音楽(tekmessa.aiff.sit.255K)

 出典:Papyrus Berlin 6870(後2〜3世紀の作者不詳の悲劇断片)
 指揮:Gregorio Paniagua
 演奏:Atrium Musicae
  歌:Beatriz Amo(?)
 使用楽器:
 シュリンクス(syrinx)――長さの異なる閉管の縦笛を高さの順に並べたもの。いわゆる「パンの笛(牧笛)」。

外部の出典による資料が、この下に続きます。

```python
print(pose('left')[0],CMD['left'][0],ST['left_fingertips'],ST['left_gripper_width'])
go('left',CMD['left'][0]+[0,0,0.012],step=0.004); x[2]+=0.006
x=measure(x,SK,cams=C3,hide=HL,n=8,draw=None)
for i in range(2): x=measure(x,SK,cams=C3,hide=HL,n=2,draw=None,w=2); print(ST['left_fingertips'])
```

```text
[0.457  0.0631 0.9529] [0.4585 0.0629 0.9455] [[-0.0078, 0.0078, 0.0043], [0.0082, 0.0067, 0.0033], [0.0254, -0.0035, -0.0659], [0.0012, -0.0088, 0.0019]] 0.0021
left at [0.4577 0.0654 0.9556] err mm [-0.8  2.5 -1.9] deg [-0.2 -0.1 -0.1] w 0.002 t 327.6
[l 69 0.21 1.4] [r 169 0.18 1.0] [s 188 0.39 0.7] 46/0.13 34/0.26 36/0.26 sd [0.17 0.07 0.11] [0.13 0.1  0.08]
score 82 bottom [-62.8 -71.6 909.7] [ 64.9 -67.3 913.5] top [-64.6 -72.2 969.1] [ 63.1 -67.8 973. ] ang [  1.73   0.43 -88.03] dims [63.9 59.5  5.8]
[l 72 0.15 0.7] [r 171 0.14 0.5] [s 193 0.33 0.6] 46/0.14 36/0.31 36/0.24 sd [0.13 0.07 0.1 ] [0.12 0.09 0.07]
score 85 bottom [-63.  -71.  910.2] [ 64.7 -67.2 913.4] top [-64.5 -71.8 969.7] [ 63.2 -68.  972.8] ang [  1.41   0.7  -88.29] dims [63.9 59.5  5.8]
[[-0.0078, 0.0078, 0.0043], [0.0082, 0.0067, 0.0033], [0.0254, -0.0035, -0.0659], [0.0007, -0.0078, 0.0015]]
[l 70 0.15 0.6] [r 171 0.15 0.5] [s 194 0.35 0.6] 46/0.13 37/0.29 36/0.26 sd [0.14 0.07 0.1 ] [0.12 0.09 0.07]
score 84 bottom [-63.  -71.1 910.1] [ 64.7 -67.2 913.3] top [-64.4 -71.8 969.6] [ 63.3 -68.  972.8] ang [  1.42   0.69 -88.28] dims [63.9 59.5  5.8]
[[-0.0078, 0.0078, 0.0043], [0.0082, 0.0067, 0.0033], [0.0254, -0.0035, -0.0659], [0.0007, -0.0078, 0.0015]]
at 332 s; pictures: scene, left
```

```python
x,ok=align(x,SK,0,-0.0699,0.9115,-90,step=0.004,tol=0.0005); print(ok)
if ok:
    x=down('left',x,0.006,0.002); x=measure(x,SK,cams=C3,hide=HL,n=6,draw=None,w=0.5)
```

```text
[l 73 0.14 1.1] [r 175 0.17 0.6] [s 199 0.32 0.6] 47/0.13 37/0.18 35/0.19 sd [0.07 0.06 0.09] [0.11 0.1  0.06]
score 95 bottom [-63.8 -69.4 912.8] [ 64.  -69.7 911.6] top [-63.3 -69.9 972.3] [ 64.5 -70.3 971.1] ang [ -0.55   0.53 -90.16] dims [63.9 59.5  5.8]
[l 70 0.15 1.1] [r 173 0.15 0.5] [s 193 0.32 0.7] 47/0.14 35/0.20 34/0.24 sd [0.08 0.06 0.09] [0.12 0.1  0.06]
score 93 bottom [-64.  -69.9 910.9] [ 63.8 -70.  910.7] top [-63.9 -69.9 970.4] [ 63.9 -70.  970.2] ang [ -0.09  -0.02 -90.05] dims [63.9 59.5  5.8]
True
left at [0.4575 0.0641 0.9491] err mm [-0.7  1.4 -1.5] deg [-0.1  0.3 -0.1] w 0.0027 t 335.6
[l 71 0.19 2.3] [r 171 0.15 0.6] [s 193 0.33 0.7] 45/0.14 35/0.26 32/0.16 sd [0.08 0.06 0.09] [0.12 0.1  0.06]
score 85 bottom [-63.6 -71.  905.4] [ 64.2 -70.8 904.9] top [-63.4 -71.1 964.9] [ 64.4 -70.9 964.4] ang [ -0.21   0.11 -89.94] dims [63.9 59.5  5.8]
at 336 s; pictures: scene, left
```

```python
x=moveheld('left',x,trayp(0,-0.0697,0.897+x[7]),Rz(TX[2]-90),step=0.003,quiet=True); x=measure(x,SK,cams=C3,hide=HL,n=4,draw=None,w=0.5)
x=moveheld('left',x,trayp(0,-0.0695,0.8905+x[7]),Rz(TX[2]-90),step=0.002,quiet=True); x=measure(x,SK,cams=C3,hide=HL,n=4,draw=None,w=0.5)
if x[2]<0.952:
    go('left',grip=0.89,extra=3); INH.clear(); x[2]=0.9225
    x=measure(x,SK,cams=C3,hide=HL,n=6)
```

 フォティンクス――エジプトに起源をもつ木製の横笛。
 パンドゥーラ(pandoura or pandouris)――3本の弦をもつ長柄のリュート。トリコルドン・リュラ(trichordon lyra「三本弦のリュラ」の意)とも呼ばれる。

 歌詞は、「アイアースがアキレウスの鎧をオデュッセウスと争って敗れ、自殺に追い込まれたことを、愛人テクメッサが嘆くもの」だそうですが、原詩のコピーを提供してくださる方がいらっしゃったら、感激です。